The 21st Century Change Agent - The CEO as a Social Architect
Stephen Long, PhD
The 21st Century is proving to be a turbulent, volatile era, and chief executives who’ll successfully lead their organisations will have one thing in common - they’ll be the Social Architects of their organisation, designing systems for consistent high performance.
Orchestrating From Behind the Curtain
Social Architects understand their organisation and how it works. They know who says what to whom and what kinds of actions are taking place. Principles of high performance are subtly transmitted that bind the organisation together.
Social Architects create the understanding, participation and execution of the change; they generate the commitment to principles and values toward the change; they present a shared interpretation of organisational events, teaching people how they are expected to behave; they serve as a control mechanism, rewarding and reinforcing required behaviors to accomplish the change; they provide the context and system of change that brings about commitment from all stakeholders.

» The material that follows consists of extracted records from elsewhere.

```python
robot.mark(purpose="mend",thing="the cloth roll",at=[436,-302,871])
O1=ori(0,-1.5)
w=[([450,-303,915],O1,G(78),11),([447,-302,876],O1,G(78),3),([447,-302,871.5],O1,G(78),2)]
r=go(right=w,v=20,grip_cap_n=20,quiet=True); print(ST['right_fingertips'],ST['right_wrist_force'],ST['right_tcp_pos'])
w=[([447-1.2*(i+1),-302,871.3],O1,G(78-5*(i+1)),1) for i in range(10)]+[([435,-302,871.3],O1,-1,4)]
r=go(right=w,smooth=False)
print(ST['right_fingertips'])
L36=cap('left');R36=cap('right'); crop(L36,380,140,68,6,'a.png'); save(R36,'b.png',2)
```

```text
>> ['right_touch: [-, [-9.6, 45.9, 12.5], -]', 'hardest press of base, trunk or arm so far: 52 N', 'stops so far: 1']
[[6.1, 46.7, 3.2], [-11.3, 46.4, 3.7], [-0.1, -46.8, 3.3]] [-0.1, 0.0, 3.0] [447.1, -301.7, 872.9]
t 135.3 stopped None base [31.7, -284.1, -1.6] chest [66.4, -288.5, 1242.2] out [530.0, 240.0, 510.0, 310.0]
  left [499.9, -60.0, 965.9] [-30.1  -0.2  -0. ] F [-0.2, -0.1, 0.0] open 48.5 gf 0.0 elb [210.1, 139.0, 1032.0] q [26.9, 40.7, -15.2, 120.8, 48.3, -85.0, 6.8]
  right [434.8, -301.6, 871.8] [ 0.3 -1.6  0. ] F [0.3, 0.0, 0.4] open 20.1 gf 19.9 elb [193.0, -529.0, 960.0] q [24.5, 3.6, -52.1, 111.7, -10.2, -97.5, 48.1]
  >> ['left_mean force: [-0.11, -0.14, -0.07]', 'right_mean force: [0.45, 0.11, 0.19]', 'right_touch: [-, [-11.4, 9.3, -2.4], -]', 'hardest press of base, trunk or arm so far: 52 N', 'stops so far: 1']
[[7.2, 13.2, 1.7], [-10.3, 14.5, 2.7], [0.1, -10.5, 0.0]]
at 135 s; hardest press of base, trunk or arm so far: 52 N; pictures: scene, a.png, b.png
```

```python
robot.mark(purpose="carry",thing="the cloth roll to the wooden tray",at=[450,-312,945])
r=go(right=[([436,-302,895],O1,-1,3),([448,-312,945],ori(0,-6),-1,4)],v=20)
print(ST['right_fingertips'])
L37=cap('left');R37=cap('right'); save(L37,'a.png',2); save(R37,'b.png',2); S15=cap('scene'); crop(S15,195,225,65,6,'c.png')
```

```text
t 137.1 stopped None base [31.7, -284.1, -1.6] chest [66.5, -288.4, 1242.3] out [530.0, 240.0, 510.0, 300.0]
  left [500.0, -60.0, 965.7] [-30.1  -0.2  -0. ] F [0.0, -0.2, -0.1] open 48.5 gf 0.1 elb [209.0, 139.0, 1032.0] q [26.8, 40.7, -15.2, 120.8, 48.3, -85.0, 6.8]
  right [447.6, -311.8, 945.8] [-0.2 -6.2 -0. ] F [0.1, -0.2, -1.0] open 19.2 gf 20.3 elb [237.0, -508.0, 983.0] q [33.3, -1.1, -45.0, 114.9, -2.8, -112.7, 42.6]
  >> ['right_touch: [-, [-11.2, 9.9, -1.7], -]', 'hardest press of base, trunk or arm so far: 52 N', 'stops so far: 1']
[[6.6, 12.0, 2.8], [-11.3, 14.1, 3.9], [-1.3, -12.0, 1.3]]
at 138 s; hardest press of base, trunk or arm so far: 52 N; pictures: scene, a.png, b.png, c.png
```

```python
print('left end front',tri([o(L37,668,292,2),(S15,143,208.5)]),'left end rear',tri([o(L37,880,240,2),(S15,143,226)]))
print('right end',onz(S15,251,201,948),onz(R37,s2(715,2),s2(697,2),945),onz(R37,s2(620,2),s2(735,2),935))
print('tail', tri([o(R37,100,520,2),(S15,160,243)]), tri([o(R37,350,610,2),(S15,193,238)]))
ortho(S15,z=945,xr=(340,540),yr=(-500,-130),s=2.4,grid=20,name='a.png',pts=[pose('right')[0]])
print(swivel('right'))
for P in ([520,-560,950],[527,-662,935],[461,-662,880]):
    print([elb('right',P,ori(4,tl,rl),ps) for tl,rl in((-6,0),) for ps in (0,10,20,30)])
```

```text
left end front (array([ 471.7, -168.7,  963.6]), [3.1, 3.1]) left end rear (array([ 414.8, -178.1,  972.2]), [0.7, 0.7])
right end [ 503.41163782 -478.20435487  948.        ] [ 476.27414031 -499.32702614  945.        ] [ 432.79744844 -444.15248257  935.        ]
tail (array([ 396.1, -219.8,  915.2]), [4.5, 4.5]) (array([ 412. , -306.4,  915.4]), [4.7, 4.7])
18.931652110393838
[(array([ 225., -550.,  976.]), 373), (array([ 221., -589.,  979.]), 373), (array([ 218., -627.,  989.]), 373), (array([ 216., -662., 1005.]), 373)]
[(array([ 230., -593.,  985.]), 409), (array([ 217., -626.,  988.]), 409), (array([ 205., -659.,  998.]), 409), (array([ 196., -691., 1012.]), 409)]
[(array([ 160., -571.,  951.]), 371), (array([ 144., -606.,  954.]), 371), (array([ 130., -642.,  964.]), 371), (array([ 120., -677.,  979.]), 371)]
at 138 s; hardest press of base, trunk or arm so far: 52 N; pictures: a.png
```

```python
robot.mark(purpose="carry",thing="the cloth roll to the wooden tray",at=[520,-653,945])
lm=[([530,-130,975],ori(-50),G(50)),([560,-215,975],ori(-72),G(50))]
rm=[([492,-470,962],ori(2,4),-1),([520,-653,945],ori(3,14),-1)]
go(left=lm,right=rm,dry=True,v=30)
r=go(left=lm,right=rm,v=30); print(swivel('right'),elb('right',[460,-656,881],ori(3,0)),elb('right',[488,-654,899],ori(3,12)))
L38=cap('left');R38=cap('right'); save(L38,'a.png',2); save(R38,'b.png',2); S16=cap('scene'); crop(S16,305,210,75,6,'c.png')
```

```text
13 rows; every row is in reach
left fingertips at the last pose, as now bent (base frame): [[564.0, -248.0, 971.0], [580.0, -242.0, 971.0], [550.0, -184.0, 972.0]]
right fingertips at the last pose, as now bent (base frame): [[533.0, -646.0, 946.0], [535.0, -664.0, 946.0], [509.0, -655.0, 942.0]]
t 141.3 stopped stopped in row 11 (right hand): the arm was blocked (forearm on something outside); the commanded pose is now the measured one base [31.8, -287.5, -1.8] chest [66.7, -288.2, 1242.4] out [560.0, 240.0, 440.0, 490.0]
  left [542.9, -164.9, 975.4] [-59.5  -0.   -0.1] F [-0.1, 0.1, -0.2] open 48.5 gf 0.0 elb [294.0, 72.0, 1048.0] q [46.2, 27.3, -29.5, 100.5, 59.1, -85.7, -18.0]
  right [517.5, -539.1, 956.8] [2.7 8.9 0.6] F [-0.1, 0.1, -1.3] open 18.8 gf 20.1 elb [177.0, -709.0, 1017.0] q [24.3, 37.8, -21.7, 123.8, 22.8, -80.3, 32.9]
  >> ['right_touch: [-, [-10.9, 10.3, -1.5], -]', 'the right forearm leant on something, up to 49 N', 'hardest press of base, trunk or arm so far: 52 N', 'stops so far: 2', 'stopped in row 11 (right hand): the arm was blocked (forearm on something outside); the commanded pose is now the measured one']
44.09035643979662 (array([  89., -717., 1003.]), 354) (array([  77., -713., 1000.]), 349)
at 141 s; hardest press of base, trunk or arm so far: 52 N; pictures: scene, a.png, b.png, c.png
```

Managing Interdependent Relationships
Interdependence occurs when two or more people have power over each because ironically they depend on each other to accomplish their own personal objectives. Social Architects manage up, down, across and outside the organisation - power is achieved by gaining co-operation without formal authority.
Managing relationships is tested by the willingness and ability to deal not just with individuals, but also with human systems comprising of many inherent interdependencies among and between stakeholders throughout an organisation.
The Change Paradox
Social Architects devise systems that help employees manage the inherent paradox between change and stability. Continuity is a process of continuous, but relatively small change efforts. Continuity provides a range of options along the change-stability continuum. The goal is to define the relationship between the past and the present.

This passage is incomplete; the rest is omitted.